Research priorities at that university and across the nation increasingly focus on climate-resilient production systems, sustainable resource management, and emissions reduction strategies. Heat tolerance research, drought-resistant varieties, and improved decision-making tools represent critical investments in long-term agricultural viability.
Coordinated action framework
Australia’s agricultural future depends on moving beyond fragmented, short-term interventions toward integrated, sustainable systems thinking. The elements exist: world-class research capabilities, innovative farmers, and growing recognition of agriculture’s strategic importance. As well, Moriarty talks to the latest report from the NSW Department of Primary Industries’ research program. It “identified opportunities to improve [in] governance, financial sustainability, asset management and reporting”, she says.
What’s missing is a coordination framework connecting these elements effectively.
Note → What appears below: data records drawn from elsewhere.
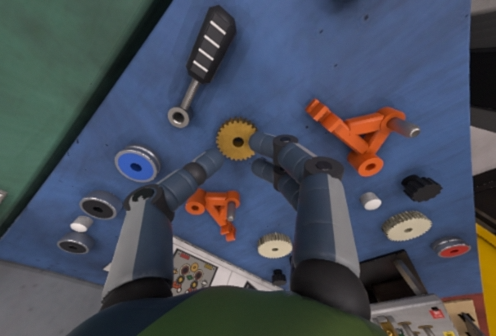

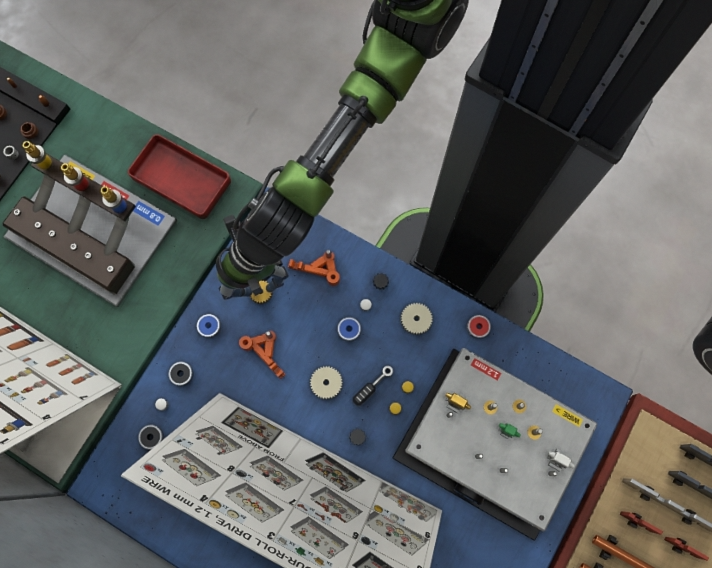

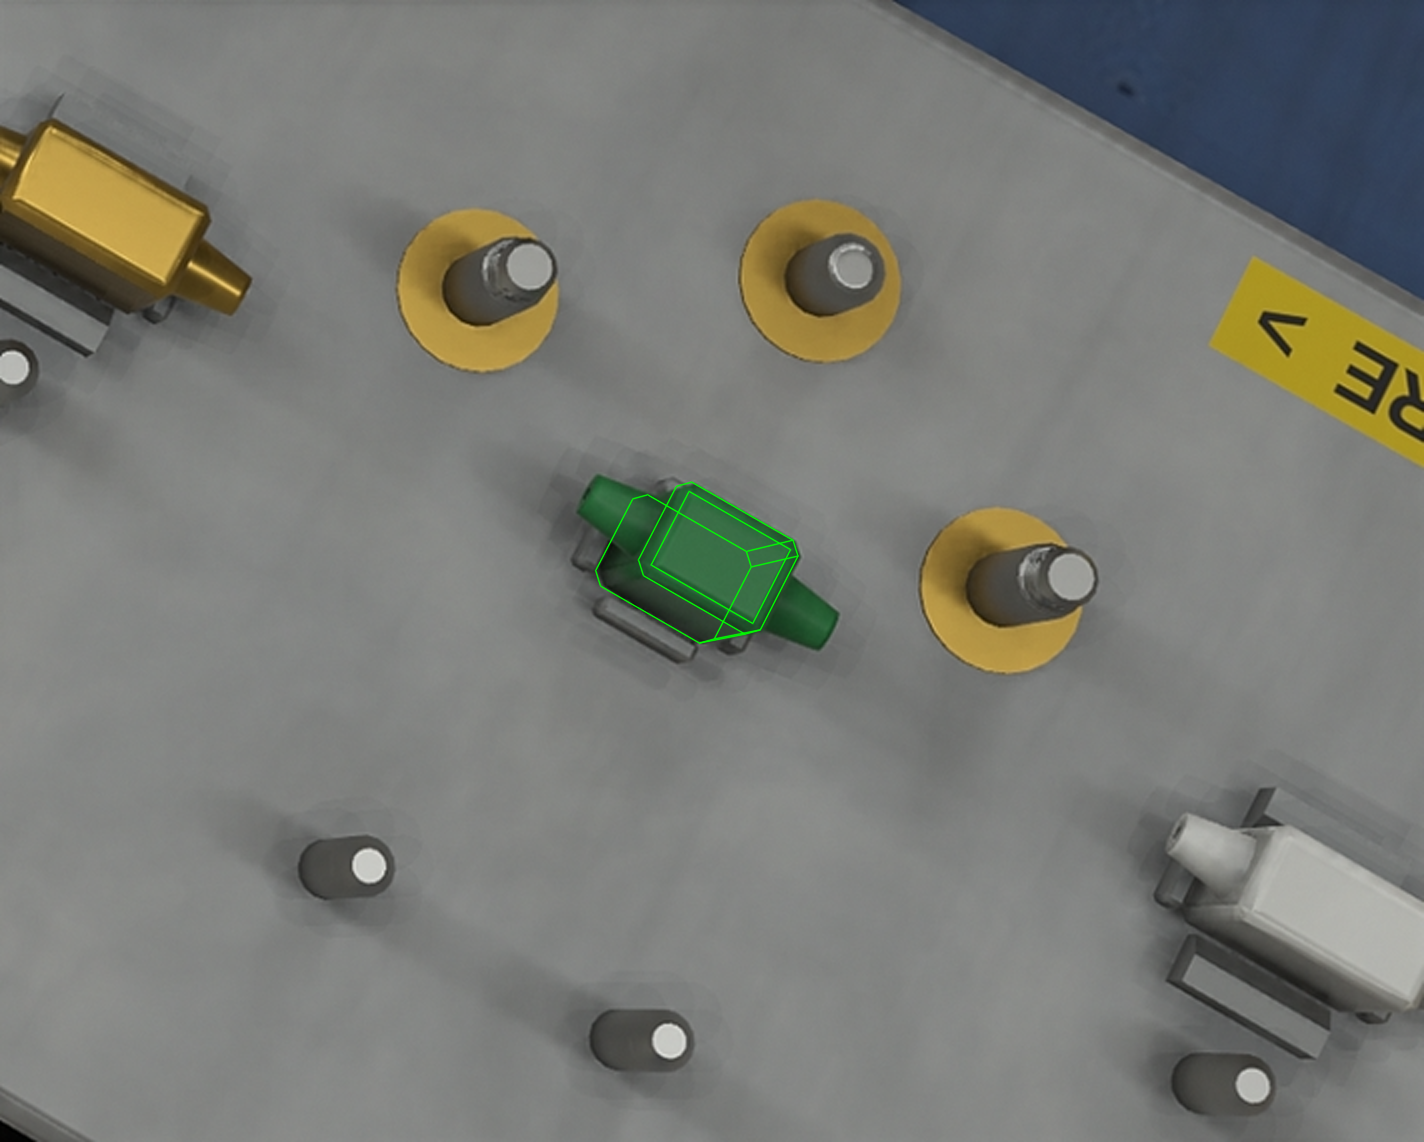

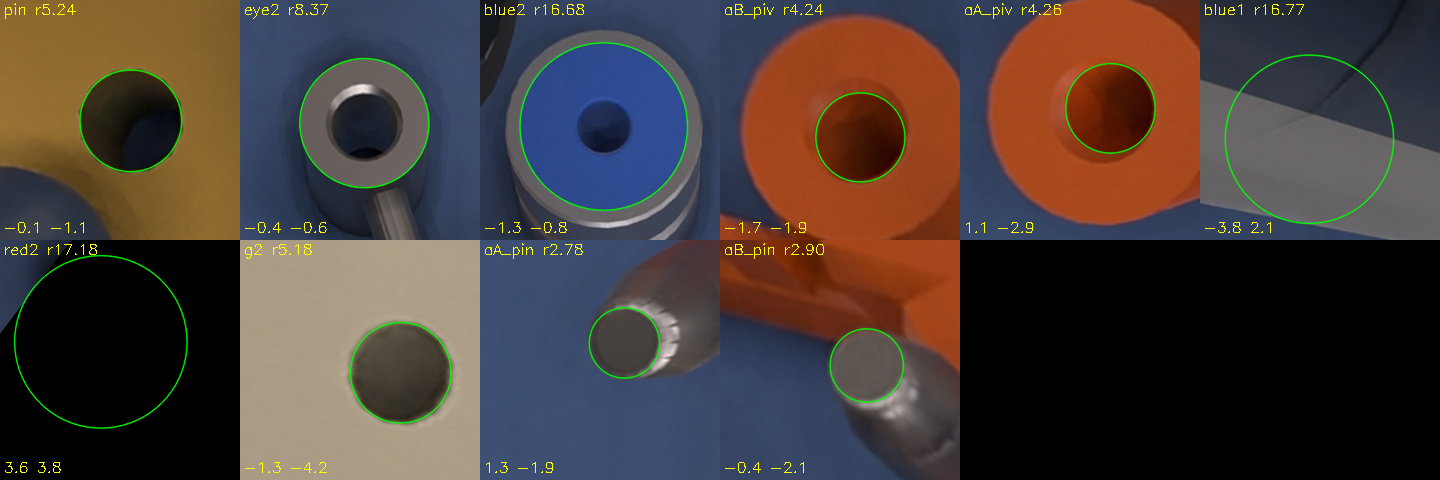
Success requires four coordinated actions: establishing sustainable, long-term funding models extending beyond political cycles; creating integrated extension systems connecting research to practice; investing in digital infrastructure enabling technology adoption; and developing workforce strategies meeting current and future industry needs.
Agriculture’s vision of reaching $100 billion by 2030 is achievable, but only if policymakers recognise that strategic investment in systems and capabilities matters more than spending announcements. Australia’s farmers have proven they can innovate and adapt. The challenge is ensuring they have integrated support systems necessary to thrive in increasingly complex environments.